“Practicing is a form of meditation.” — Frank Hamilton
After I graduated high school, I spent a year abroad as an exchange student. If you’ve ever lived in a strange place, you know it can produce a different form of stress. Pretty much every day after I got home from school, I’d get on the piano and play away for a while. One day, my mom for the year made an observation: “Playing the piano for you is like sewing is for me. It’s a way to relax and get rid of the day’s stress.”
I hadn’t really considered that before. But she was right. And she still is, although now it’s the fiddle or banjo or mandolin or whatever. I will often pull out a songbook and work my way through it, seeing how songs sound, trying out the same tune of a different instrument, doing what my dad used to call “piddling around.”

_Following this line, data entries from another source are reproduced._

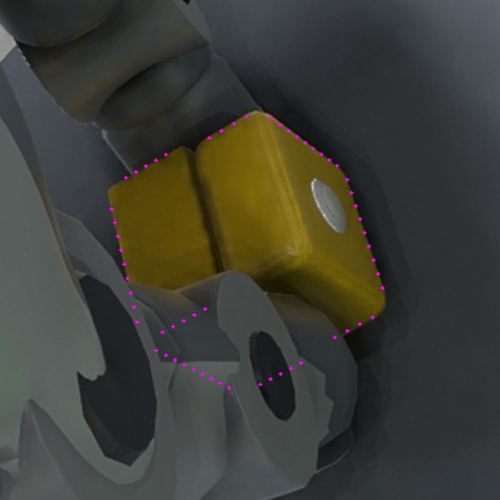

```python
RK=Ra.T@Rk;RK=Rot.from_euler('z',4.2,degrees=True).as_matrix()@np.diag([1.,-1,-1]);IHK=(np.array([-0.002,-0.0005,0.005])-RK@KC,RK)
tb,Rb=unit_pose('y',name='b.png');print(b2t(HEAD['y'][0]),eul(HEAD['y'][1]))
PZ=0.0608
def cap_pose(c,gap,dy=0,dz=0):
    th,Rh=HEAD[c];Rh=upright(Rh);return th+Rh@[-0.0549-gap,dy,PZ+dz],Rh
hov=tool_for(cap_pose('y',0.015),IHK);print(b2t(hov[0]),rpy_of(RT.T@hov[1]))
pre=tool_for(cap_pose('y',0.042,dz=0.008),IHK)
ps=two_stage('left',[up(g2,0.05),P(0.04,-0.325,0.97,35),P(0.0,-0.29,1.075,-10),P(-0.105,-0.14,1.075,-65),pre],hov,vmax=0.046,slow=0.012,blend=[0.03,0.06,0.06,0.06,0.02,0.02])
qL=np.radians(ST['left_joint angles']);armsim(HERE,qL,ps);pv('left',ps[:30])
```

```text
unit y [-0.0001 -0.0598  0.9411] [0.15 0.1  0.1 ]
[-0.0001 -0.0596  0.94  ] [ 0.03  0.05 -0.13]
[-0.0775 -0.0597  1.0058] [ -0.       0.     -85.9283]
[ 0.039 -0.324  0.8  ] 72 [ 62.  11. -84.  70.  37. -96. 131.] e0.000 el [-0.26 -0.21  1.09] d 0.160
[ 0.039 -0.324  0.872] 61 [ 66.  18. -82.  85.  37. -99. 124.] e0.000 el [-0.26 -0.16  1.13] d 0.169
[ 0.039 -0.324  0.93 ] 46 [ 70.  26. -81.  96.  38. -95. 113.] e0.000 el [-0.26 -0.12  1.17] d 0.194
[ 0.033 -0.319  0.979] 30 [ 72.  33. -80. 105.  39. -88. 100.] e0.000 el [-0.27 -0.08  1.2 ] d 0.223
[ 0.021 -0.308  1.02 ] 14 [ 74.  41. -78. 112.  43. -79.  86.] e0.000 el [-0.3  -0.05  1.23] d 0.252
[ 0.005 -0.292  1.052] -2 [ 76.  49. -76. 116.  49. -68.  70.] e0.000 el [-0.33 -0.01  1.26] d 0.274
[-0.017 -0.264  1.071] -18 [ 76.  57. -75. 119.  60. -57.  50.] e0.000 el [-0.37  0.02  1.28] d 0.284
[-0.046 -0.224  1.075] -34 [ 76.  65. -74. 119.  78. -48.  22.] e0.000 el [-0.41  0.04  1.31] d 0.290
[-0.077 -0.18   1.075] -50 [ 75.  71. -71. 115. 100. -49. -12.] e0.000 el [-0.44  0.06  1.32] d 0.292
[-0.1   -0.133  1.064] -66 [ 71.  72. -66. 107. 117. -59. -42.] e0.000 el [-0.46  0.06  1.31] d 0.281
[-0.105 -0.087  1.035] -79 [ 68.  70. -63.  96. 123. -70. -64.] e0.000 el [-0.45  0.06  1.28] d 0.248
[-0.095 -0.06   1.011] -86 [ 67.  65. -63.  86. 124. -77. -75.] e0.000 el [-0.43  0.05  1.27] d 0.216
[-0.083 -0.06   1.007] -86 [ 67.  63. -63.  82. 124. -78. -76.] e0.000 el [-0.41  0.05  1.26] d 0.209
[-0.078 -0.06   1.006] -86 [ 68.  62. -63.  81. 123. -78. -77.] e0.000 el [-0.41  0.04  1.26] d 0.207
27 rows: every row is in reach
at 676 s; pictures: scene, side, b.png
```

Is that practicing? Maybe? I’m not working very hard, at least it doesn’t feel like I am, but I am building a feel for the song and a feel for the instrument and experimenting on how to bow a certain passage or discovering tunes I really want to learn eventually or tunes I’d rather skip for now. So my brain is definitely getting a workout.
But at the same time, I feel relaxed and rejuvenated when I finally set the fiddle back down on its stand. So, yeah, that kind of practicing IS meditation, if meditation’s goal is to calm you down.
So if you spend your fifteen minutes piddling around, that’s great. It is practicing.